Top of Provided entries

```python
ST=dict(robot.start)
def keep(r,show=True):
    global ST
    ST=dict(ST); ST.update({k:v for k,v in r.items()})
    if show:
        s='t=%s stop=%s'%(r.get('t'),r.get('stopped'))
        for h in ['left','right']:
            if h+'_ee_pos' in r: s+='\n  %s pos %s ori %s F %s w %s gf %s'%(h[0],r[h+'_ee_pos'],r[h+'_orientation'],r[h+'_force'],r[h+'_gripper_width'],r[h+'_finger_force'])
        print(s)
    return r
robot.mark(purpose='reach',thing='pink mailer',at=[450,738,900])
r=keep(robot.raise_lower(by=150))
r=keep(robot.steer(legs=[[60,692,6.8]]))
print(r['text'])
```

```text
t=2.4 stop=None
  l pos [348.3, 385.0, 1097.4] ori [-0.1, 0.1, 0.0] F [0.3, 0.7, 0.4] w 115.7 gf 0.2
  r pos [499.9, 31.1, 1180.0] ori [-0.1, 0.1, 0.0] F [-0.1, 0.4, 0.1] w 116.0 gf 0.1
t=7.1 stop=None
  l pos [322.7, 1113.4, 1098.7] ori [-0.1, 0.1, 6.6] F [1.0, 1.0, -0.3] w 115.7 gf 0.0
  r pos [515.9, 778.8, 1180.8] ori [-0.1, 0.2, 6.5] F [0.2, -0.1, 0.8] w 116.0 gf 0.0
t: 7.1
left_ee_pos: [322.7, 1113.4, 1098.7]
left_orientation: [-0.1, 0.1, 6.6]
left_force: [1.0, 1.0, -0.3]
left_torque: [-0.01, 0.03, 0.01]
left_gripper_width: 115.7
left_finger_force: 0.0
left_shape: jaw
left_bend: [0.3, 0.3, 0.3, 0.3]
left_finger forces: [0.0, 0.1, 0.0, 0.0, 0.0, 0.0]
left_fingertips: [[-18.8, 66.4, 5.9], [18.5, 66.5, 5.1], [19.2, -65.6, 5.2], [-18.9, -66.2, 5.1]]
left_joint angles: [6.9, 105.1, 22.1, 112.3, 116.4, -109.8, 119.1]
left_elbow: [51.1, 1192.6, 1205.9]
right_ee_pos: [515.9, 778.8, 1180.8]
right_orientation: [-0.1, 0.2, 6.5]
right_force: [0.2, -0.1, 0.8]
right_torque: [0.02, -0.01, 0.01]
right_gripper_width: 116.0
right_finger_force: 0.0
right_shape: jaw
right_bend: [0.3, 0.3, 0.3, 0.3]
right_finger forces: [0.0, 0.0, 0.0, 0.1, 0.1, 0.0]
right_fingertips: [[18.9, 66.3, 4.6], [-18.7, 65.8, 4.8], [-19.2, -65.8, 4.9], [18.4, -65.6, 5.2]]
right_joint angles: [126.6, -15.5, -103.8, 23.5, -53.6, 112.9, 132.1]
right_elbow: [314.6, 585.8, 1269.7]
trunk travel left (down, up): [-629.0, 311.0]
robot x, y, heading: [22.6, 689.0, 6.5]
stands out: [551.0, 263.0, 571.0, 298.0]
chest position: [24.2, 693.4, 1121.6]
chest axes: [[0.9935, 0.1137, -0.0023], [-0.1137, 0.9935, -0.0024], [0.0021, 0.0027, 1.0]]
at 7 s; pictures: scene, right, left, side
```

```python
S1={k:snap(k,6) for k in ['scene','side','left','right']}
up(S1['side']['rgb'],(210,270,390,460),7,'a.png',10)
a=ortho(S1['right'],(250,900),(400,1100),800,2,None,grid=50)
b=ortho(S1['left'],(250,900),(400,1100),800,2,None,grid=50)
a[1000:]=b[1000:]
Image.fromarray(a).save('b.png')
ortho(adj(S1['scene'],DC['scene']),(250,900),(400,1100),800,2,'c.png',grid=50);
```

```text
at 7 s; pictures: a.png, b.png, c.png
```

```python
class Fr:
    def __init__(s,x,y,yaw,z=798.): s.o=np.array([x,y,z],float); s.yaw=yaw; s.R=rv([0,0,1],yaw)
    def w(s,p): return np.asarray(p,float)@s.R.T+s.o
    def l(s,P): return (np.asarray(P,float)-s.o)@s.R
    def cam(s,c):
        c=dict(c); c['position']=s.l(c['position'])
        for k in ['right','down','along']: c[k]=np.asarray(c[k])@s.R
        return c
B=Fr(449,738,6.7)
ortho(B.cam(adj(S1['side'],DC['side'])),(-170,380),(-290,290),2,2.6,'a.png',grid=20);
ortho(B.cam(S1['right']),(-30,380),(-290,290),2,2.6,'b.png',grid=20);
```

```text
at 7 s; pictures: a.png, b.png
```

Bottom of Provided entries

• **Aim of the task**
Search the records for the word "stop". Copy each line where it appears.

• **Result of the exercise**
        s='t=%s stop=%s'%(r.get('t'),r.get('stopped'))
t=2.4 stop=None
t=7.1 stop=None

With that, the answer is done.